Sunday, March 09, 2008

User Fees
For our national forest land. You know the land we already own.

Though the new and increased fees still account for a small part of the agencies’ overall budgets, they have riled elected officials and environmental and recreation groups across the West. The critics complain that there has been insufficient public involvement in the changes — imposed at hundreds of locations over the past three years or so — and suggest that they reflect a significant shift in federal policy to a market-based approach from one of managing sites for public benefit.

Unlike the National Park Service, which has routinely charged admission and other fees at its parks, the Forest Service, Bureau of Land Management and other federal agencies have historically been less aggressive in imposing such assessments.

“Our government wants to charge us $5 or $10 to go for a walk in the woods — our woods,” said Kitty Benzar of the Western Slope No-Fee Coalition, in Durango, Colo. “We don’t think it’s right.”

Senator Max Baucus, Democrat of Montana, has introduced a bill that would repeal the authority of the Forest Service and other agencies to raise or institute many of the fees.

“The authority given land managers is being abused,” Mr. Baucus said. “They are using it to pad their budgets at the expense of the public. I think it’s just wrong.”

The Republicans added a provision in a large appropriations bill with no debate on the subject.

The 1965 rules were repealed in late 1996 by the Recreational Fee Demonstration Program that came to be known as Fee Demo. Originally limited to a 2-year experiment at no more than 100 sites, Fee Demo was repeatedly expanded and extended, but met increasing public resistance. By 2004, there was so much opposition to Fee Demo that another extension was unlikely to pass, and the program was set to expire. Instead, Representative Ralph Regula (R-OH) attached the Federal Lands Recreation Enhancement Act to a must-pass omnibus appropriations bill, which went into effect on December 8, 2004.

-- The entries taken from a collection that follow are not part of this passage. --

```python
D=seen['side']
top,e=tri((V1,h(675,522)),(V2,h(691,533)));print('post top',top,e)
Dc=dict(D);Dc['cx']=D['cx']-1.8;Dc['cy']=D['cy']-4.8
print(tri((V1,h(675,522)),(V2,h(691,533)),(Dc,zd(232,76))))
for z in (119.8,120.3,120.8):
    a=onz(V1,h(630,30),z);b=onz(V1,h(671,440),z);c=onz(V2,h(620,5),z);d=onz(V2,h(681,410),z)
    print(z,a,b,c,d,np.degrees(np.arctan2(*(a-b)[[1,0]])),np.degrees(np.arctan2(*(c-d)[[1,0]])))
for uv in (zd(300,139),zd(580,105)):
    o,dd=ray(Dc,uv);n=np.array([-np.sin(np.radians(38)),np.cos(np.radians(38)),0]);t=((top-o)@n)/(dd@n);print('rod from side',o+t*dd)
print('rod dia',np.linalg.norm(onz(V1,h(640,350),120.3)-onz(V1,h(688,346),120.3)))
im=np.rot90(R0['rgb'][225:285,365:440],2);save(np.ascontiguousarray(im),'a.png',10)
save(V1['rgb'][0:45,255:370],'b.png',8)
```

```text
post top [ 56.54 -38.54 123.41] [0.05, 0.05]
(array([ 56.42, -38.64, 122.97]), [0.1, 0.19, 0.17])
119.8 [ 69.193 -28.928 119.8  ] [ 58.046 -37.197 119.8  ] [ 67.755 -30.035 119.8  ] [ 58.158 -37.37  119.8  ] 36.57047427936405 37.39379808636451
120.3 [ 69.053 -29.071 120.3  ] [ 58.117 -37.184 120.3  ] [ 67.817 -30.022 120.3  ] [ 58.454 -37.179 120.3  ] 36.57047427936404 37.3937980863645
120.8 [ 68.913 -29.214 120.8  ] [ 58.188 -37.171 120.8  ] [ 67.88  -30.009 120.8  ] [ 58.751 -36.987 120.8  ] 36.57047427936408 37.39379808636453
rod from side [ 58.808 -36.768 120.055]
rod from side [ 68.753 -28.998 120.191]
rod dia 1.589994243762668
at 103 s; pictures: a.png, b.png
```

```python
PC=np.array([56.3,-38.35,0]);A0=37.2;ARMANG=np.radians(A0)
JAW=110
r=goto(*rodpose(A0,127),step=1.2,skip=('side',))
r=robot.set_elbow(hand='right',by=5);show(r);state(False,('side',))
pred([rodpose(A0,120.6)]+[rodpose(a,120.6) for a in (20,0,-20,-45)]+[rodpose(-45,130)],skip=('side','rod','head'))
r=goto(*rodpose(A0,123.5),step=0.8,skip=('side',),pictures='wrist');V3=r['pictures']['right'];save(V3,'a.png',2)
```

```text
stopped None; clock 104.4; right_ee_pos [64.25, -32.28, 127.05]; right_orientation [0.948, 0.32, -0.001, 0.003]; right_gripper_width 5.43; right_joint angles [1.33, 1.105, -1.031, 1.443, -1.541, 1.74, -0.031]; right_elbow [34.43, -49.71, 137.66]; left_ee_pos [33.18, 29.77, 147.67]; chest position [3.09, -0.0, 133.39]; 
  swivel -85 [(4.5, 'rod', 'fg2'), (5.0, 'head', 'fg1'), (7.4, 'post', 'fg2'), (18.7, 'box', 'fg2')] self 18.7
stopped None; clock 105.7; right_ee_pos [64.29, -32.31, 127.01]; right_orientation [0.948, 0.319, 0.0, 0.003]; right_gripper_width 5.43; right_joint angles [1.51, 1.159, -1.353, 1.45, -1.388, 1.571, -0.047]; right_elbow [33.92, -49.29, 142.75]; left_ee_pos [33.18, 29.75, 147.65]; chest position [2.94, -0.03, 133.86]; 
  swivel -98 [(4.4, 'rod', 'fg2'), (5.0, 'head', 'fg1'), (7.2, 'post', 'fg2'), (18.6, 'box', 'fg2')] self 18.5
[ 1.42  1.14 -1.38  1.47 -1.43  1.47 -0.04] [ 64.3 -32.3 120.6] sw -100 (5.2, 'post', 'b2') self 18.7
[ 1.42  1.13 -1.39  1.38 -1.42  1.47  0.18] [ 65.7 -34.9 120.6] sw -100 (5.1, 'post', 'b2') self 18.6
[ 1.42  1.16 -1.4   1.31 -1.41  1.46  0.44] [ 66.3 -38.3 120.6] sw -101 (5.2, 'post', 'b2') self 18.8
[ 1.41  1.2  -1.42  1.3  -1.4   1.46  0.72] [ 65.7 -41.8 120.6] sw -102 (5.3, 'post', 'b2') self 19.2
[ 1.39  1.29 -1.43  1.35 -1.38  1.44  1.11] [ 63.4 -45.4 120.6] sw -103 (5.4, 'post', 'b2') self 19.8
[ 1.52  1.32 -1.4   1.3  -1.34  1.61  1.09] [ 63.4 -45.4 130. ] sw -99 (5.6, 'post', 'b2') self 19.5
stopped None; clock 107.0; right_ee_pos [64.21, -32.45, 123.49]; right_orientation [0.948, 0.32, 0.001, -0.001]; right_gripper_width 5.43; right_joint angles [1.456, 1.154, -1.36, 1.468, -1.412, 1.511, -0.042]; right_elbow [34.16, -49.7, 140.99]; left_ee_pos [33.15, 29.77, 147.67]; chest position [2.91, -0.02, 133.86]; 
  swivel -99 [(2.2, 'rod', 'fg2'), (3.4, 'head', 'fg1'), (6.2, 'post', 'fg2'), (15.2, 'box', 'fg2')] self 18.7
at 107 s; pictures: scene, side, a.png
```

FLREA, known to its detractors as the Recreation Access Tax, or RAT, replaced Fee Demo with a permanent fee program. It was never debated on the floor of the House and was not even introduced in the Senate. Under FLREA, access fees have multiplied, visitation has declined, recreational facilities that cannot pay their own way in fees have been closed, and fee revenue has replaced public funds at the local level.

"Recreation user fees were originally sold as a way for the agencies to raise supplemental funds to address their backlogged maintenance," according to Benzar. "Instead, fee revenue was used for day-to-day operations and to build facilities that have only added to long-term maintenance needs. And now we are facing thousands of site closures and being told they are necessary because there is still no money for the backlog."


I'm sure they would like to privatize all public land. Wild Wilderness has more info and a blog on the issue.